Aunt Hazel had that "what the heck is happening?" look on her face. We were, as the saying goes, "getting our clocks cleaned" by a team that was truly the Odd Couple of mixed doubles, Sal and Angela!

How could we be losing to these two?

Sal and Angela both played well enough. Angela was a down-the-line specialist. Sal was all bang-bang, drill-the-net-person person.

It started during the warm-up. Sal tried to drill me at the net during the eye warm-up, smirking all the time. He hit winners during the rally segment and his overhead feeds all soared back to the baseline. With Aunt Hazel, Angela knocked off sharp angle shots at the net and drop shots during their rally.

Sal was easy not to like and Angela presented a pathetic persona, what is known colloquially as "a piece of work". And we got caught up in playing them, not their game.

All of Sal’s boorishness was not restricted to Aunt Hazel and me. When Angie missed an easy overhead, Sal glared at her and shook his head from side to side. Angela moved to her next ready position, ignoring Sal’s histrionics.

Poor Angie. Her next misdeed was an apparent sitter which she pushed long. Sal placed his hands on his hips and glared at her. Angie assumed the ready position, eyes straight ahead. Sal huffed and grimaced, but Angie wasn’t buying.

Now it was Sal’s turn. He doubled faulted and the racquet went sailing into the backscreen, clearly Angela’s fault. Sal snarled at her. Angela moved stoically to the opposite service box. Love-40.

We won that game, but it was not a good day for us. The game score was still very much to their favor.

Sal banged a return into the net tape; it hovered indecisively for an eternal split second then dribbled onto our court. Gordon Forbes1 calls this "The sly mischief of tennis".

Their shots nicked the outside of the lines. Ours missed, or just missed. "Out" calls were maybe too quick. But, as Ron Woods2 will tell you, if you think you’re being ripped on the line calls, adjust your target area.

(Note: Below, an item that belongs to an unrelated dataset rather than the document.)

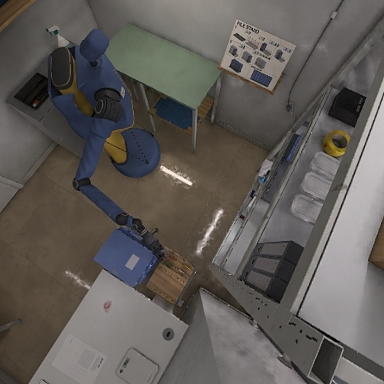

And so it went all afternoon.

The fault was ours. Instead of analyzing our game and making adjustments, we were playing them. We wanted to beat this rude pair so bad that our game poise disappeared.

Aunt Hazel tried to drill Angela at the net, hitting long to short. Angie dispatched the ball sharply into the alley, turned, marched deadpan to the opposite court.
I tried to hit deep to Sal to teach him a lesson. Too many strokes were dispatched with too much enthusiasm. Sal gleefully called them "Out!"

In turn he gave "that lingering look" on almost every line call we made, close or not so close. He was very easy to not like.

But we were at fault. We let our feelings get in the way of our game. Sal was a baseline fixture. Where was my drop shot? Angela hugged the net. Where was our lob? We didn’t even try to make them move. Simple analysis would have told us they probably did not coordinate very well. They didn’t seem to even like each other.

We didn’t follow any game plan. We lost our patience and our poise and abandoned our discipline because we simply didn’t take a moment to analyze what was going on and adjust our approach.

That’s why it is better to have a game plan going into a match even if it is just a simple mental review of some basic principles.

It sounds like a simple thing to do. Like keeping your first three shots in play and letting them make the error. Like watching the opposing net person instead of your partner hitting the ball. Or like watching the ball come off your opponents racquet and being turned by the time the ball crosses the net. Or never hitting long to short without a purpose. Like watching for opportunities to use your weapons; drop shots, lobs, underspin to change pace. All these things are difficult to do and need practice. When to employ them also takes practice. That’s why a mental preview is so important. It too takes practice.

When do you build your game plan? When did Noah build the Ark? Before the flood! You should do the same with your game plan, whatever it is.

It would have been nice to tell you that we finally won the match in a dramatic tie break after six-all in the third set. It would have been nice.

When you analyze your match after a loss, it is easy to see things. Usually a matter of one key point or two that swings a close match. This one wasn’t even close. Losing to this odd couple was hard to digest, but a key lesson was reinforced.

Sal shook hands with a visible smirk and strutted off. Angela flashed a millisecond smile and vanished.

Aunt Hazel grumbled: "I’m not a good loser!"

"I know Auntie," I said. "It takes practice."